Mantis shrimp, renowned for their astonishing punching power, can break shells with force comparable to a .22 caliber bullet. Remarkably, these resilient creatures endure intense shockwaves produced by their own strikes without sustaining any harm.
Researchers from Northwestern University have uncovered the secrets behind how mantis shrimp avoid injury from their powerful hits. Their striking appendages, known as dactyl clubs, showcase layered designs that filter sound selectively. These patterns block certain vibrations, functioning as a barrier against the shockwaves they create.
This research will be published on Friday (Feb. 7) in the journal Science.

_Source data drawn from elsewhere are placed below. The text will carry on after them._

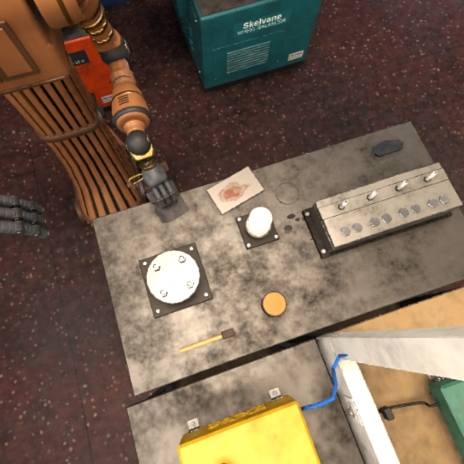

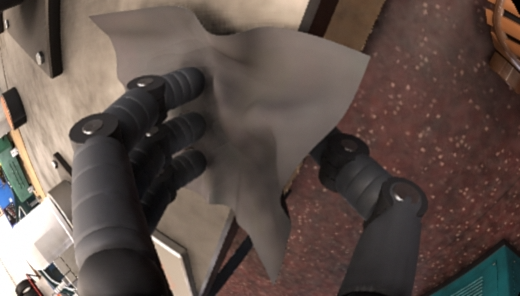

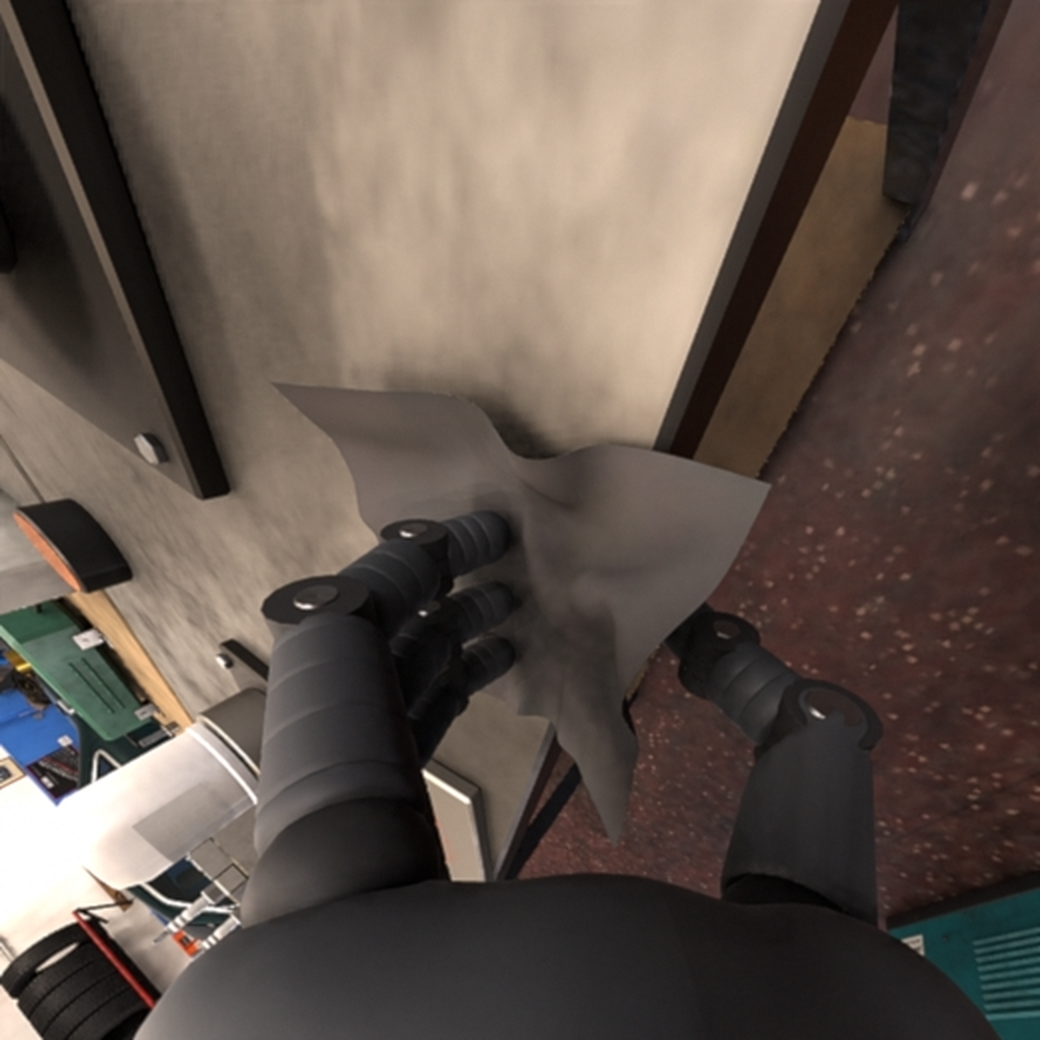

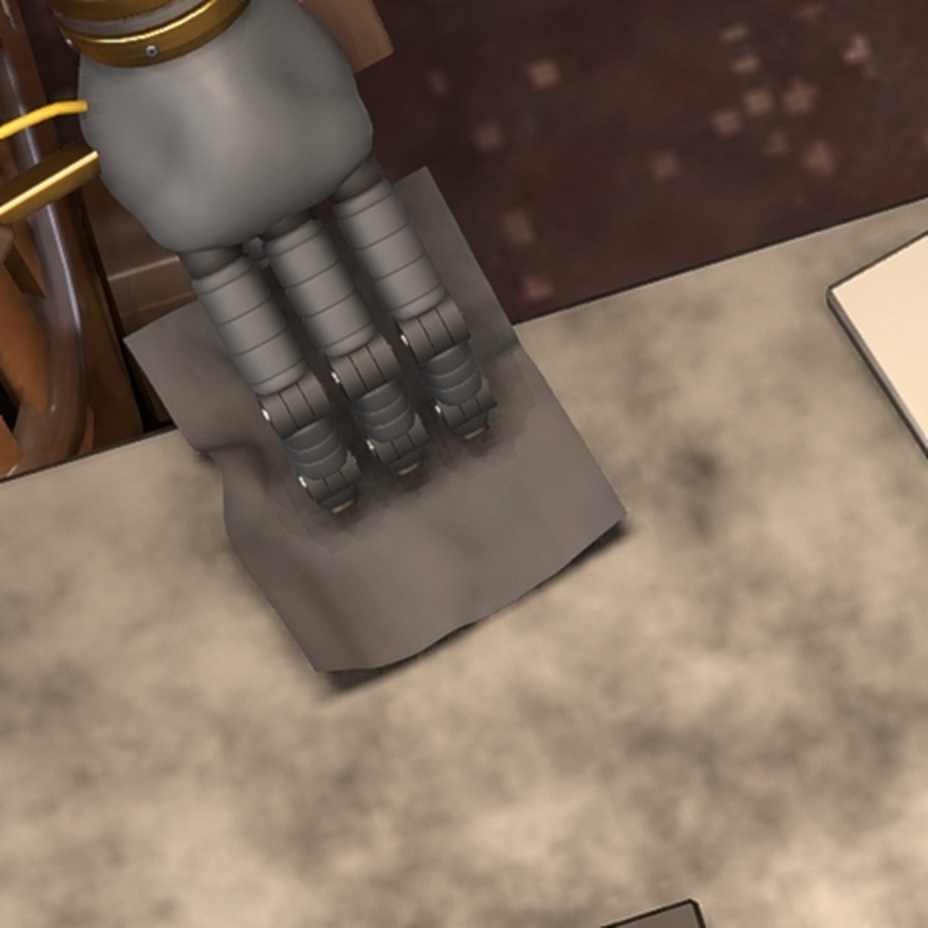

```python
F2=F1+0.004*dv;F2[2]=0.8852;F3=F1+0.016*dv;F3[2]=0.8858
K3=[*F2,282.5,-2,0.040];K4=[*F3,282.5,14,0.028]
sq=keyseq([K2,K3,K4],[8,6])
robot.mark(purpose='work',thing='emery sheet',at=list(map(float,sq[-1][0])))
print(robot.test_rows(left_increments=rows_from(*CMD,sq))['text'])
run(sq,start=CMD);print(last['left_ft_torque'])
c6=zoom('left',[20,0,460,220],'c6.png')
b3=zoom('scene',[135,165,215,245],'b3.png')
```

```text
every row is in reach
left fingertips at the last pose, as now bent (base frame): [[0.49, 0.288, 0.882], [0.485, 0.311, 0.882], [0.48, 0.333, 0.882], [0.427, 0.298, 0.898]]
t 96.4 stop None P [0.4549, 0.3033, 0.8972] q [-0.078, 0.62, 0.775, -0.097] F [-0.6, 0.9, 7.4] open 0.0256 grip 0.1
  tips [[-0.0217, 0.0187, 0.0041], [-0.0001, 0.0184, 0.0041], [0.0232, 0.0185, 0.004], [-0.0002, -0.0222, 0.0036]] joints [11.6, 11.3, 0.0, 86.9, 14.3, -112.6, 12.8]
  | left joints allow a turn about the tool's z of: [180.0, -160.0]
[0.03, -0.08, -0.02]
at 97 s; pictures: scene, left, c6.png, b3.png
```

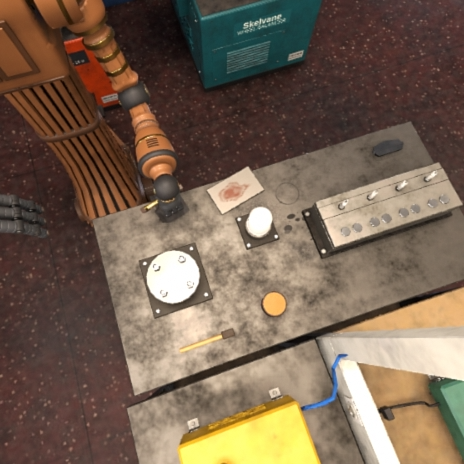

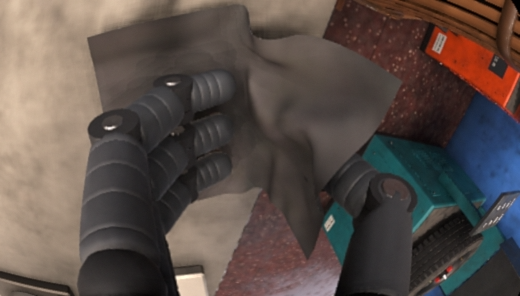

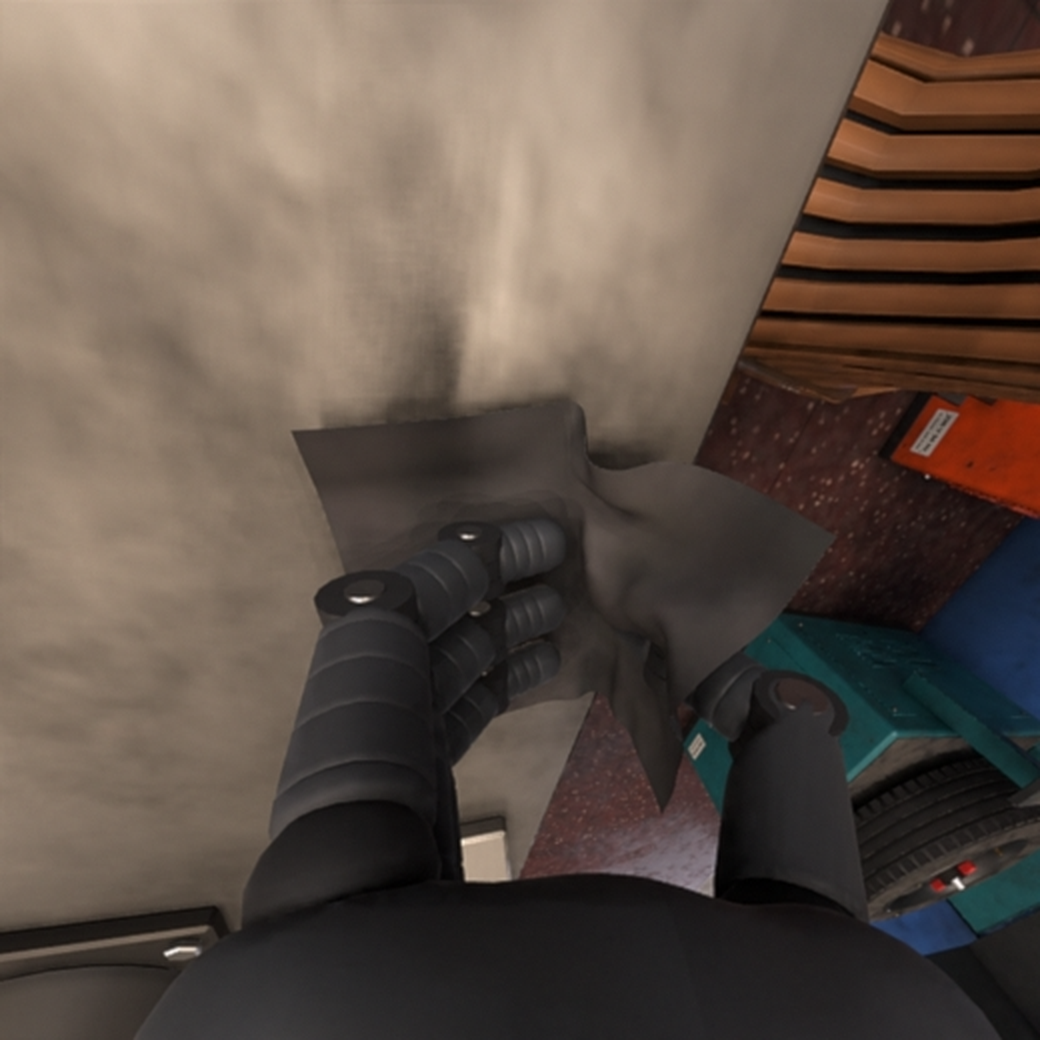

Insights gained from this study could pave the way for innovative materials designed to reduce the risk of blast-related injuries, especially in military and sports applications.
“The mantis shrimp is famous for its incredibly forceful strike, capable of shattering mollusk shells and potentially breaking aquarium glass,” noted Horacio D. Espinosa from Northwestern, a co-corresponding author of the study. “For the mantis shrimp to perform these intense strikes repeatedly, its dactyl club needs a strong protective mechanism that prevents self-inflicted damage. Previous research primarily focused on enhancing the club’s toughness and ability to resist cracking, treating it like a rugged shield. Our findings highlight that it employs phononic structures that selectively filter stress waves, allowing the shrimp to maintain its striking power across multiple impacts while protecting its softer tissues.”
An expert in bio-inspired materials, Espinosa holds the James N. and Nancy J. Farley Professorship in Manufacturing and Entrepreneurship and teaches mechanical engineering at Northwestern’s McCormick School of Engineering. He also directs the Institute for Cellular Engineering Technologies, leading the study in collaboration with M. Abi Ghanem from the Institute of Light and Matter, a joint research group between Claude-Bernard-Lyon-I University and the Center for National Scientific Research in France.
The Impactful Strike
Nesting in shallow, tropical waters, mantis shrimp possess a hammer-like dactyl club on each side of their body. These clubs utilize elastic, spring-like structures to store energy, secured by latch-like tendons. Upon releasing the latch, the stored energy is unleashed, propelling the club forward with explosive force.
With one swift blow, mantis shrimp can capture prey or fend off rivals. As their punch cuts through the water, it creates a low-pressure zone that leads to bubble formation.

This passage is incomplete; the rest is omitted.